This app lets millennials deposit each time they buy a crater of coffee

Millennials are looking for new ways to deposit in a marketplace and build their wealth.

Acorns, an investing app that launched in Aug 2014, lets customers invest gangling change from bland purchases regulating a “round up.” For example, if we buy an iced coffee for $3.46 that rounds to $4.00. That gangling $0.54 in change gets automatically invested into a portfolio of ETFs.

Users can select from 5 portfolios, trimming from regressive to aggressive. Users can also opt to set adult a weekly or monthly repeated investment.

The grounds behind a app is to make investing seamless.

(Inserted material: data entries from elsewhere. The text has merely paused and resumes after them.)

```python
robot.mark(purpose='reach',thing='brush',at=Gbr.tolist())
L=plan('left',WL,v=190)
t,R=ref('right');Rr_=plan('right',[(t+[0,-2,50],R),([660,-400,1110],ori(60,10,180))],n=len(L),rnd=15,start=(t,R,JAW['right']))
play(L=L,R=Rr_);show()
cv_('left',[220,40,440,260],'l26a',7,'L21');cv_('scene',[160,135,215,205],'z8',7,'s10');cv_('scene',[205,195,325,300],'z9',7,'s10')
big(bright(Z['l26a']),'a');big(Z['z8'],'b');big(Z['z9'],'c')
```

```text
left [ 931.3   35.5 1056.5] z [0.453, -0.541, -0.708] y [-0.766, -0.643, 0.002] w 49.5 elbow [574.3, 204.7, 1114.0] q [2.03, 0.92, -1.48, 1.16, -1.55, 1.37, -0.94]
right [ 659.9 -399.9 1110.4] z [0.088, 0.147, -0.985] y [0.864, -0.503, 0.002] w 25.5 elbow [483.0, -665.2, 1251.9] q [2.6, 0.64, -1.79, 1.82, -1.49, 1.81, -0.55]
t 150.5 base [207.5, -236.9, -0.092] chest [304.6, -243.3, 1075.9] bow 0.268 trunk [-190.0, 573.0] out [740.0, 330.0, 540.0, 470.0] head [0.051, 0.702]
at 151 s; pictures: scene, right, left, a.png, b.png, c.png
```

“I consider to make it super simple. To make it something that happens in a credentials of life. A lot of people speak about skip a coffee skip this skip that we contend we can have a coffee, though when we have a coffee we’re also going to turn adult a squeeze of a nearest dollar and deposit in gangling change for you, while we’re nurturing people that change function by preparation by some of a features,” Acorns’ CEO Noah Kerner tells Yahoo Finance in a video above.

To date, a app has some-more than 1.5 million investment accounts. More than 75% of a users are millennials.

Acorns conducted a investigate of 1,900 millennials and found that 41% acknowledge to spending some-more on coffee in a past year than they invested in their retirement. Half of those millennials don’t feel savvy when it comes to investing.

“Fifty percent of millennials don’t unequivocally know most about investing. And generally, in this country, there’s a miss of financial education that exists and that’s something that we feel unequivocally sexually about solving,” Kerner said.

Acorns has done an bid to furnish calm to learn personal finance.

Last year, Acorns perceived $2 million in appropriation from Steve Cohen’s Point72 Ventures, a family bureau sidestep comment firm’s early-stage try collateral strategy. Part of that investment is used for a app’s Found Money rewards program, that facilities code partners such as Airbnb, Dollar Shave Club and Blue Apron. When an Acorns user spends income with those partner brands, those companies make a approach investment into a user’s Acorns investment account.